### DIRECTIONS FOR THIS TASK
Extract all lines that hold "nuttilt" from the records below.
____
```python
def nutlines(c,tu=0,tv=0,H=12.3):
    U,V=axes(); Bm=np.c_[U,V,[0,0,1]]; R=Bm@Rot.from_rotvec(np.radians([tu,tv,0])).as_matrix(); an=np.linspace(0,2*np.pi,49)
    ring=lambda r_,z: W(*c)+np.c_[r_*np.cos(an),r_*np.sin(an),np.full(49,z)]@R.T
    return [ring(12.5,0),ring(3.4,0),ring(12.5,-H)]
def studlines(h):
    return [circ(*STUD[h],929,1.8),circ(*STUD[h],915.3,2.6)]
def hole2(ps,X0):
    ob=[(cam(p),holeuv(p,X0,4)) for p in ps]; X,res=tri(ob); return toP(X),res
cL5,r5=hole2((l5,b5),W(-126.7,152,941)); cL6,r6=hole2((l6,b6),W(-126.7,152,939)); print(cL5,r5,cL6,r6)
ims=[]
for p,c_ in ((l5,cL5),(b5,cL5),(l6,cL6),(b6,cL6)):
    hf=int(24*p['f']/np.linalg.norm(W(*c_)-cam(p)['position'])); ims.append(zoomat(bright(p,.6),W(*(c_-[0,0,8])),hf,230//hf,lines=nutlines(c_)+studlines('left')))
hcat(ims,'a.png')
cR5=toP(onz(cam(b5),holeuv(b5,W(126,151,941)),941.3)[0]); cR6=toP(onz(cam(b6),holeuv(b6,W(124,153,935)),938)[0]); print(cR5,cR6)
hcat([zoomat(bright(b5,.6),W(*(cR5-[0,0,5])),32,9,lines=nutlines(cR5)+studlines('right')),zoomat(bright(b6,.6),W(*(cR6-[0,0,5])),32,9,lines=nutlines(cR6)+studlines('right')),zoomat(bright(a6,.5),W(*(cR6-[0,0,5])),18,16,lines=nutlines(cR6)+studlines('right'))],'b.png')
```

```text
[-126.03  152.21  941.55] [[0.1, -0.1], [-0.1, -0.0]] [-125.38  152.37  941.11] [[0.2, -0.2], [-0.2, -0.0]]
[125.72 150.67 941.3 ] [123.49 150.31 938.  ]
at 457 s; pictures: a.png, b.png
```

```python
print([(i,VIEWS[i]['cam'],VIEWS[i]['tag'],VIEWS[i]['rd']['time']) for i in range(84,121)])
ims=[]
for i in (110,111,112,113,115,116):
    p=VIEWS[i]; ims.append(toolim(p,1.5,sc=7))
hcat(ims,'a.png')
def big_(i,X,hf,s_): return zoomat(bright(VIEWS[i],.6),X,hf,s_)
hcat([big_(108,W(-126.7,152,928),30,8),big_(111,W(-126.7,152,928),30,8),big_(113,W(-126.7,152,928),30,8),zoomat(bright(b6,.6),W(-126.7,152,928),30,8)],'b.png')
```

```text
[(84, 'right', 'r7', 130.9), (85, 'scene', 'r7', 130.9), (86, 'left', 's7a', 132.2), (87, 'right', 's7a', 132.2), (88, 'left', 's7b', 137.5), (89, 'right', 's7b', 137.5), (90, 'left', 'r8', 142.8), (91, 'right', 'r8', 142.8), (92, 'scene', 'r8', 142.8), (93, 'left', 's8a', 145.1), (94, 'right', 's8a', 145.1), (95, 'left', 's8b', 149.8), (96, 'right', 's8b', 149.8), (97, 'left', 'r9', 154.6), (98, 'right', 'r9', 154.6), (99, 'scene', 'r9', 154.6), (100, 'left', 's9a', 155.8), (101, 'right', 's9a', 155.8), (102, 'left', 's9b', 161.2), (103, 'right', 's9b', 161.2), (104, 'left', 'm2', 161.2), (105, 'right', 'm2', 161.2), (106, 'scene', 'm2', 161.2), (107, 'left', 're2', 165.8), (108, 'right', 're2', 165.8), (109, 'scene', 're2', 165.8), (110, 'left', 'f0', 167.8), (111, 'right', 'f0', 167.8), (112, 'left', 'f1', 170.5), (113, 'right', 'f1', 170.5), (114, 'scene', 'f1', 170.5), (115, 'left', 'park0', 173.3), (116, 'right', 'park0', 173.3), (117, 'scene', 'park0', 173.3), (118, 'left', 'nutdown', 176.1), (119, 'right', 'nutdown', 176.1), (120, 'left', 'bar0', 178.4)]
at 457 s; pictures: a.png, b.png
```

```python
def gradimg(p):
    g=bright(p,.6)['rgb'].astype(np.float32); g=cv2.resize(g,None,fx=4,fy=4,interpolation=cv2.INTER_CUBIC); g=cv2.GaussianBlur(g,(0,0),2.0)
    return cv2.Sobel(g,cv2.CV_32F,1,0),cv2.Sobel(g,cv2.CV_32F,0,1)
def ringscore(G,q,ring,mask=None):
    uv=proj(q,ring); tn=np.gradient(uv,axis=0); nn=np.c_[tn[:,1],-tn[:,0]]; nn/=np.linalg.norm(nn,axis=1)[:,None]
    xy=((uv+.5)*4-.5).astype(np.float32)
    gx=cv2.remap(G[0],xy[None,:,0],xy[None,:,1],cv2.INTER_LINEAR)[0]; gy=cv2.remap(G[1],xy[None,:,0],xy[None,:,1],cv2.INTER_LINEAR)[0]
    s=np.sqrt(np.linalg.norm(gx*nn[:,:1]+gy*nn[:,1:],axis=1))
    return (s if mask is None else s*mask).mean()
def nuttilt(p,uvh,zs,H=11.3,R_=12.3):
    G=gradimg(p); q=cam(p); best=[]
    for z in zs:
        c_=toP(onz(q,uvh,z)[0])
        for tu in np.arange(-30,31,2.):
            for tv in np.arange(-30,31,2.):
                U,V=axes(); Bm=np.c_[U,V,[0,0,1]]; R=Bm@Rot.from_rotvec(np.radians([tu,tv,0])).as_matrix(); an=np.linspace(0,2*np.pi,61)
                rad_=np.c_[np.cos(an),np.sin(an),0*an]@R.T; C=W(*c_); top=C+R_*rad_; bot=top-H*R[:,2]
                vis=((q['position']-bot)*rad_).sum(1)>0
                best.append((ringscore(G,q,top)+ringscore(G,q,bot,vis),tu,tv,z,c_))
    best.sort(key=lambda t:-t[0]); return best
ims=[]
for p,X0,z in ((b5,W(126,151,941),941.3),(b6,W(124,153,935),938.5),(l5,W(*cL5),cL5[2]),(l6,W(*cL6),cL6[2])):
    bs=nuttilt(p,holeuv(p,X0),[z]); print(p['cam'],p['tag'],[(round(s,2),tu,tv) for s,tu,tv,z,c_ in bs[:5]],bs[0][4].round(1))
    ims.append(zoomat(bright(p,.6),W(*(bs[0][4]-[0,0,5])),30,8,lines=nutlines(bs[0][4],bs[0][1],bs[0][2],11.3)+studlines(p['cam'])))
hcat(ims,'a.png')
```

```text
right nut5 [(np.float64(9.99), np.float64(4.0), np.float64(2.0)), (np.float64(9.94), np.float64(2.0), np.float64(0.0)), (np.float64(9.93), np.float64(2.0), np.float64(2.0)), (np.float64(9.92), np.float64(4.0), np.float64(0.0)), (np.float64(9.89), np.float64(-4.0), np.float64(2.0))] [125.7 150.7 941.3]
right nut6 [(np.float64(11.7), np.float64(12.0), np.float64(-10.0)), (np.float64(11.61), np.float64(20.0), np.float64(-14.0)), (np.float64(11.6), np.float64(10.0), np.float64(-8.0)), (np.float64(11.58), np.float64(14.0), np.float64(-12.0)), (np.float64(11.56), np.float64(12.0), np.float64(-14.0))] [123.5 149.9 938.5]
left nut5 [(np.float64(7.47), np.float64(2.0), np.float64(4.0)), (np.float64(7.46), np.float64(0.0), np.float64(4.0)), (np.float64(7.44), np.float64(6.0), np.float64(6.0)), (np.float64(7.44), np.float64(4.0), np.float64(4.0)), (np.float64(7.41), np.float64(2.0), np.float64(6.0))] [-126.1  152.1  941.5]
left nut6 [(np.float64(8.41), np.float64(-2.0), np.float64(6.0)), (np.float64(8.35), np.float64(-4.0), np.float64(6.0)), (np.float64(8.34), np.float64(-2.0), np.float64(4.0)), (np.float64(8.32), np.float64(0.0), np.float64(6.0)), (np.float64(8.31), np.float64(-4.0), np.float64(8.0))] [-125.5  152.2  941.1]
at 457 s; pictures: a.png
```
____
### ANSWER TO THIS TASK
def nuttilt(p,uvh,zs,H=11.3,R_=12.3):
    bs=nuttilt(p,holeuv(p,X0),[z]); print(p['cam'],p['tag'],[(round(s,2),tu,tv) for s,tu,tv,z,c_ in bs[:5]],bs[0][4].round(1))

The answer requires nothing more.